President Trump is paying empty lip service to “affordability” while rigging costs to help Republicans claw their way back into a losing November election. He’s the author of the injury those tariffs inflicted on household budgets—and he’s the one who must stanch the financial hemorrhage that injury keeps opening. If he’s listening to working families instead of his donors, he’ll block the corporate grab that is now hurtling toward his desk.

One clear test case is quartz surface products, installed on some 36% of kitchen countertops in American homes last year. Quartz is also a staple for bathroom vanities, shower walls, and backsplash. A handful of domestic quartz slab producers, led by Minnesota-based Cambria and CEO Marty Davis, a wealthy Trump patron who expects a return on his investment, wants to use Section 201 of the Trade Act of 1974 to crush the competition: American quartz fabricators who rely on imported slab. The petitioners have dressed their demand in the rhetoric of protecting American manufacturing, but the only thing they’re protecting is their own bloated profit margins. If they prevail, costlier new homes and thousands of jobs destroyed in the U.S. quartz fabricating industry will be the price paid to subsidize domestic monopolists while working families pick up the wreckage.

The International Trade Commission ruled 2-1 in April in favor of a petition under the banner of “protection,” alleging that quartz imports are causing “substantial” harm to domestic monopolies. Both Democratic commissioners backed the corporate petitioners; the lone Republican voted against it. On May 5, those two Democrats issued their monopoly-seeking remedy recommendations: a four-year tariff-rate quota with a 25% tax on imports below the quota and a 40% tax on imports once the quota is reached. They propose a quota of between 140 million and 154 million square feet for the first year. For context, in 2024 the U.S. imported 234 million square feet—so this quota is designed to restrict supply sharply, drive up prices, and funnel billions into a handful of politically connected companies. The commissioners carve out exemptions for countries with free-trade agreements, but none of the top five supplying nations in 2025 qualify. According to U.S. census data, they are India, Vietnam, Thailand, Spain, and Malaysia.

The ITC doesn’t allege unfair trade practices by the foreign producers. And the gross profit margins of U.S. slab producers in 2024 were a bloated 38%, according to an ITC staff report. As Illinois Rep. Raja Krishnamoorthi wrote in a March 27 letter to ITC chair Amy Karpel, “these multinational companies’ share of the surface products market has remained consistent for years… They remain profitable and have made major recent investments in their U.S. manufacturing facilities.” There is no crisis here—no flood of cheap imports destroying a struggling industry. The slab producers are already feasting, and they want the government to force everyone else to pay for a bigger table.

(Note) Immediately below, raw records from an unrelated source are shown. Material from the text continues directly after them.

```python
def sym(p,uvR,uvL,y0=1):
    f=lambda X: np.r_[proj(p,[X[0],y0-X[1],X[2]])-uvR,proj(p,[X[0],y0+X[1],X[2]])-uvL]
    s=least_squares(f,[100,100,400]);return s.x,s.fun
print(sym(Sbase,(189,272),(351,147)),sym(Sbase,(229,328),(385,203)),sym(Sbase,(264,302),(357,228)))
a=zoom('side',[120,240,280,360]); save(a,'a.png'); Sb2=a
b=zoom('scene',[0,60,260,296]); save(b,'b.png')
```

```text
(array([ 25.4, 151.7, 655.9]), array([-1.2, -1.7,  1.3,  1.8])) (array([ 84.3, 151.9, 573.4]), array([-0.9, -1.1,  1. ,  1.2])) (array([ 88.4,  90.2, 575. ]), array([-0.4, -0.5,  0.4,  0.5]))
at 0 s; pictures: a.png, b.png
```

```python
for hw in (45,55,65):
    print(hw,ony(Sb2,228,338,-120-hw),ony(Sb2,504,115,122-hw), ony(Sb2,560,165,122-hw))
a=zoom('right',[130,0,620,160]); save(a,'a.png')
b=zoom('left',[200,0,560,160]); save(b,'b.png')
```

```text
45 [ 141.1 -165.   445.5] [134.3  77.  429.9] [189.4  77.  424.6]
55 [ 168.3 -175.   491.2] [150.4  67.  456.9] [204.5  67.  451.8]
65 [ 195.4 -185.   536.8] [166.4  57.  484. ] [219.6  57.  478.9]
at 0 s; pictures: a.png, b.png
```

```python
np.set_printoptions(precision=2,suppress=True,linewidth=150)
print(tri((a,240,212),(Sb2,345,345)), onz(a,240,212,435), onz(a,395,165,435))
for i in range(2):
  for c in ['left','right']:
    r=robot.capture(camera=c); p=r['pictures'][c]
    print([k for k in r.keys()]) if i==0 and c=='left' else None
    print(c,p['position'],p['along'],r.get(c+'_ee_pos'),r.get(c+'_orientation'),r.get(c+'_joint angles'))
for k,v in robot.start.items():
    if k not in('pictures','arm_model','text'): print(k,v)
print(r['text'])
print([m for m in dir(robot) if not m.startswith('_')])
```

Some 10,000 small U.S. fabricators—the shops that cut, polish, and install quartz countertops—rely on imported quartz, employing some 100,000 workers. That’s ten times the number employed by the petitioners, according to Mr. Krishnamoorthi. The fabricators are not the donor class’s captive suppliers; they are Main Street businesses that transform raw slabs into finished surfaces, generating good middle-class jobs in every part of the country. The tariff would kneecap these small fabricators while their giant competitors pocket the windfall. So who is the commission trying to “safeguard”? The donors, of course.

The domestic slab industry caters to the luxury market, while American companies that import and fabricate quartz serve the middle market. Any hope that higher-priced imports will force middle-income Americans into high-priced domestic products is exactly the monopoly playbook—it’s not protectionism, it’s extortion. In testimony to the ITC, Ken Gear, CEO of the Leading Builders of America, representing 22 of the largest home builders, said his members work hard to hold down the price of a new home. The tariff won’t juice demand for pricier options; it will drain working families’ wallets and destroy the market for quartz altogether. “New tariffs or quotas will not redirect demand for quartz. It will destroy it,” he said. Builders and buyers will switch to granite and other substitutes, and the taxpayer will be left holding the bag for a donor-class heist.

The ITC’s remedy recommendation hit Mr. Trump’s desk on May 18. He has 60 days to rule as he pleases. He can side with the 100,000 fabricators, their families, and the homebuyers who just want a decent countertop, or he can reward a wealthy patron and a handful of monopolists. The choice is stark: a tariff that is solid as quartz for the 1%, or a decision that lets working Americans keep their jobs and their kitchen budgets. If he’s listening to the country, he’ll let this corporate power grab die.